Exhibit 10.1
AMENDMENT NO. 1 TO WARRANT AGREEMENT
This Amendment No. 1 to Warrant Agreement (the “Amendment”) is entered into this ___ day of March, 2007, by and between CytoCore, Inc., a Delaware corporation (the “Company”) and the undersigned (the “Holder”), with respect to that certain warrant granted to the Holder by the Company attached hereto asAttachment 1 (the “Warrant”), pursuant to which the Holder was granted the right to purchase shares of the common stock, $.001 par value, of the Company (the “Common Stock”) upon the terms and subject to the conditions set forth in the Warrant.

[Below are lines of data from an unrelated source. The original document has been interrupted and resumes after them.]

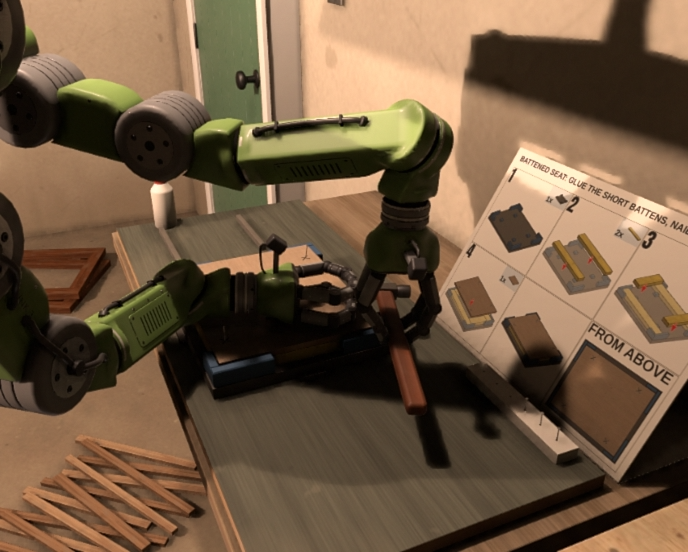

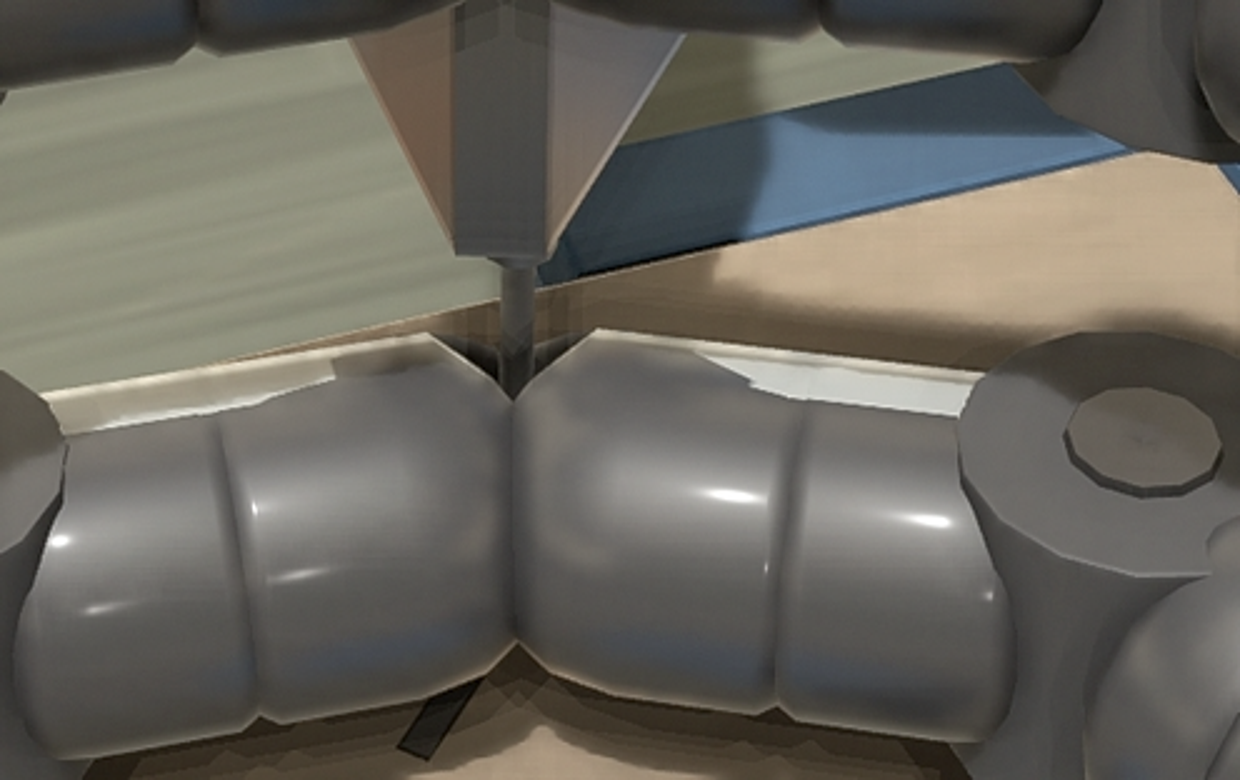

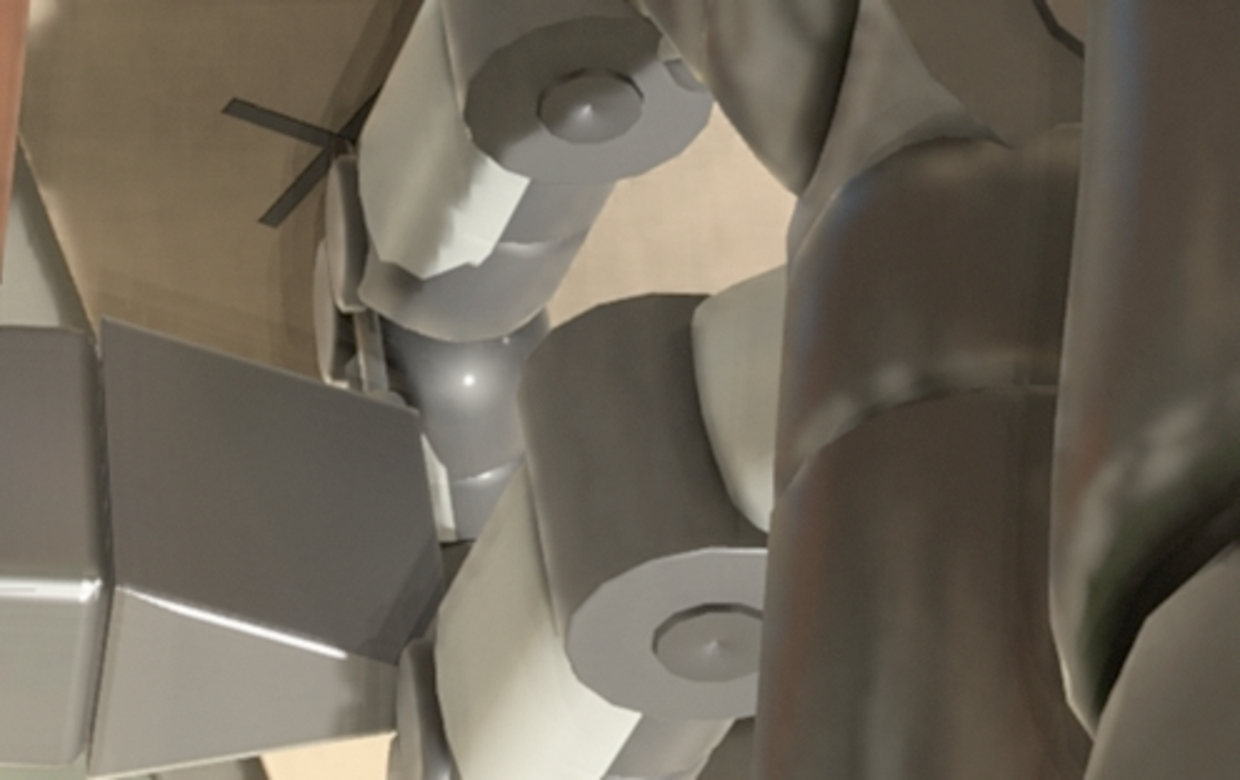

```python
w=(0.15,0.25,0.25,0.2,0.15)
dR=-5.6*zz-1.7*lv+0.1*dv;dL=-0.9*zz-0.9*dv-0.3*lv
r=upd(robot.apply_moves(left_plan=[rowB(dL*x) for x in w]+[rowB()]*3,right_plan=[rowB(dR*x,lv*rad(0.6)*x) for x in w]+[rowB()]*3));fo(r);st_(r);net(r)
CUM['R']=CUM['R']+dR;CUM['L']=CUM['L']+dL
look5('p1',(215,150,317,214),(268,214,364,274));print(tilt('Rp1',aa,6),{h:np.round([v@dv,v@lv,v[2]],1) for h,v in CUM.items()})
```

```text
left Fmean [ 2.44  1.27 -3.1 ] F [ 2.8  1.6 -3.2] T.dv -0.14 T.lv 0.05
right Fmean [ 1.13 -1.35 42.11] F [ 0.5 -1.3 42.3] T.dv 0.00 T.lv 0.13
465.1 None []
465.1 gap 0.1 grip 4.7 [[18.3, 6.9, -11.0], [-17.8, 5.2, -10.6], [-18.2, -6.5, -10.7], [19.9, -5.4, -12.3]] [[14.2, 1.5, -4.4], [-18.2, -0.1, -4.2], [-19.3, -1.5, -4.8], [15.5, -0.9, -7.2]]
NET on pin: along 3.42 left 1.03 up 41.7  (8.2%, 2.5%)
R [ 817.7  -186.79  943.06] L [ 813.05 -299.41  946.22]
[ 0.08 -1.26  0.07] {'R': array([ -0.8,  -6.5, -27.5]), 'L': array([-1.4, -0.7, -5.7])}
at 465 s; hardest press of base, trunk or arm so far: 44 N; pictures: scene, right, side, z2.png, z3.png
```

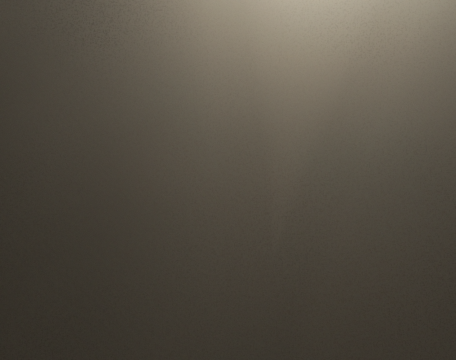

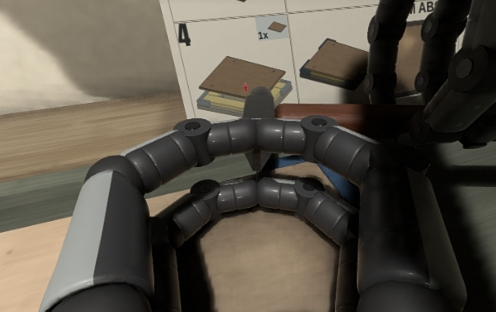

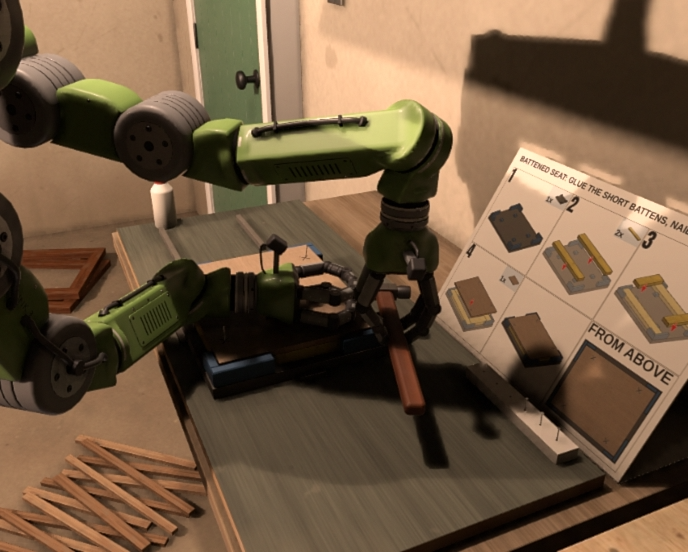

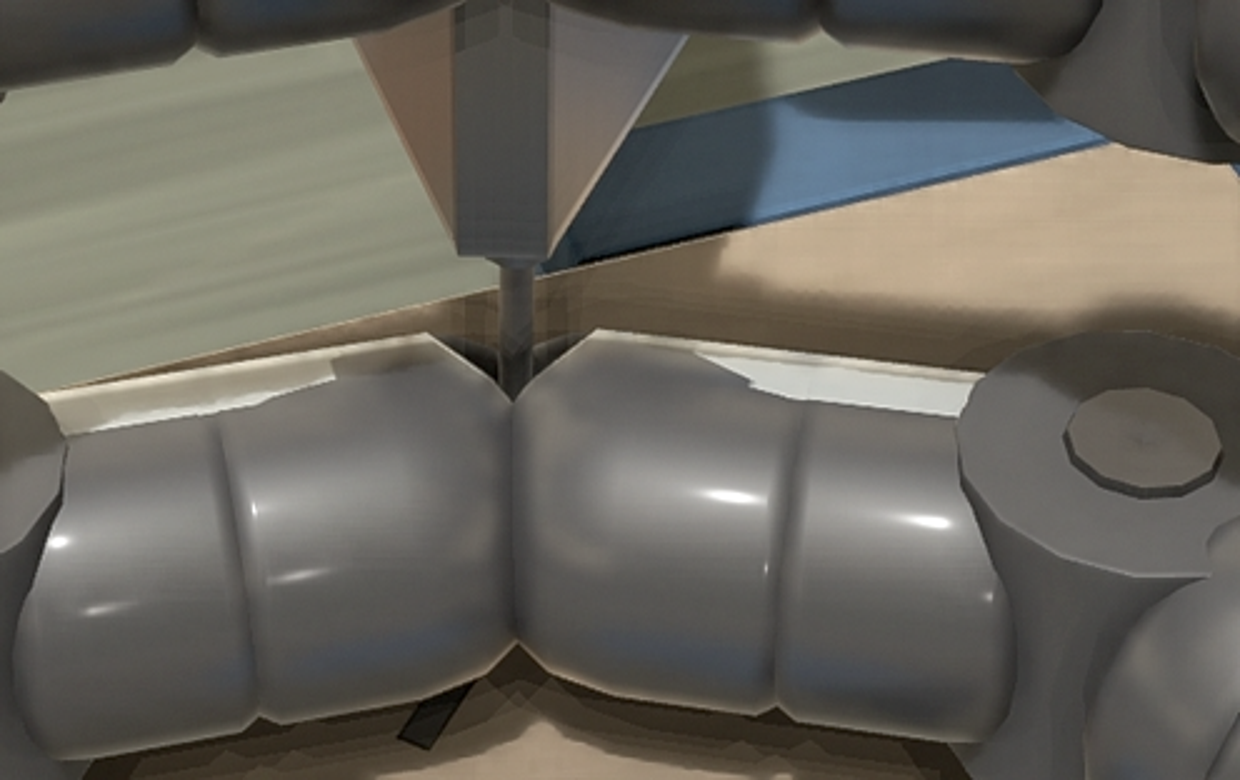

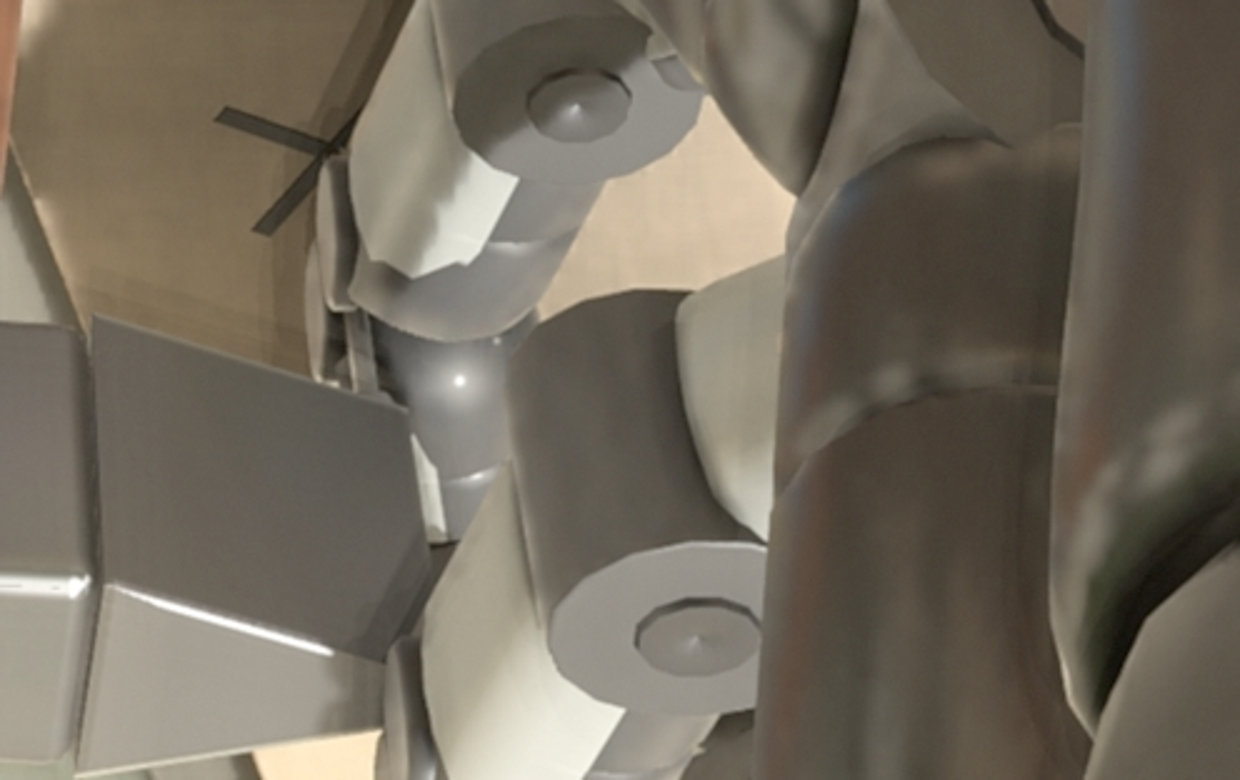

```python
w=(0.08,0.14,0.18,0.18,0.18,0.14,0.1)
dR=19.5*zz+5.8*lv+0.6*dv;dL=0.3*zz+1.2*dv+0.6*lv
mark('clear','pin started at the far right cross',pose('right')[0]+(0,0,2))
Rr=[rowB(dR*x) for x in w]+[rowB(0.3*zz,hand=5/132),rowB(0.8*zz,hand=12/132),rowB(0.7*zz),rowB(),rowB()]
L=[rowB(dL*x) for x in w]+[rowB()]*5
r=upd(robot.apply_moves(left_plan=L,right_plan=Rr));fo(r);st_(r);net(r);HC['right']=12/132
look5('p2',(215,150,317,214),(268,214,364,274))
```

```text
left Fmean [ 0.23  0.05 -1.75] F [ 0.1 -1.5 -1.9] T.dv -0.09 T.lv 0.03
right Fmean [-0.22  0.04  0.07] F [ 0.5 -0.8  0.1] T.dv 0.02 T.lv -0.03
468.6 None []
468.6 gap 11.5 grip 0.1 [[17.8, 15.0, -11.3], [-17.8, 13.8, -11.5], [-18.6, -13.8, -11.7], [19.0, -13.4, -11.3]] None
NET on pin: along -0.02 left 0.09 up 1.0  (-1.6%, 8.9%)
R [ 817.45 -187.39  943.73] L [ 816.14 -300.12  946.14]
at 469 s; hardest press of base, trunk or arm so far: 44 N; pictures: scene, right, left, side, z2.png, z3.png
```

WHEREAS, the Company may not have available for issuance, upon exercise of the Warrant in accordance with its terms, sufficient shares of its Common Stock; and
WHEREAS, the Holder is willing to agree to and abide by certain restrictions on exercise of the Warrant as set forth in this Amendment.
NOW, THEREFORE, the Company and the Holder hereby agree as follows.
1. Exercise Restriction. The Holder hereby agrees, acknowledges and confirms that the Holder may not exercise the Warrant, and may not purchase any shares of Common Stock upon exercise thereof, unless and until the stockholders of the Company, at a duly and properly called meeting of stockholders or by written consent in lieu of a meeting, approve either an increase in the number of authorized shares of Common Stock of the Company by at least 50 million shares or a reverse stock split of the Common Stock of the Company at a ratio of at least 1 for every 2 outstanding shares (the “Approval”). The foregoing restriction shall supersede any provisions in the Warrant regarding the exercisability of such Warrant, and such restriction shall not terminate, lapse or expire unless and until either the Approval is obtained, or the Company and the Holder mutually agree in writing to the termination, lapse or expiration of such restriction.
2. Miscellaneous. Except as otherwise specifically set forth herein, the parties hereto hereby ratify and affirm all of the terms and provisions of the Warrant, which shall remain in full force and effect. This Amendment may be executed in two or more counterparts, each of which shall be deemed an original and all of which when taken together shall constitute one and the same instrument.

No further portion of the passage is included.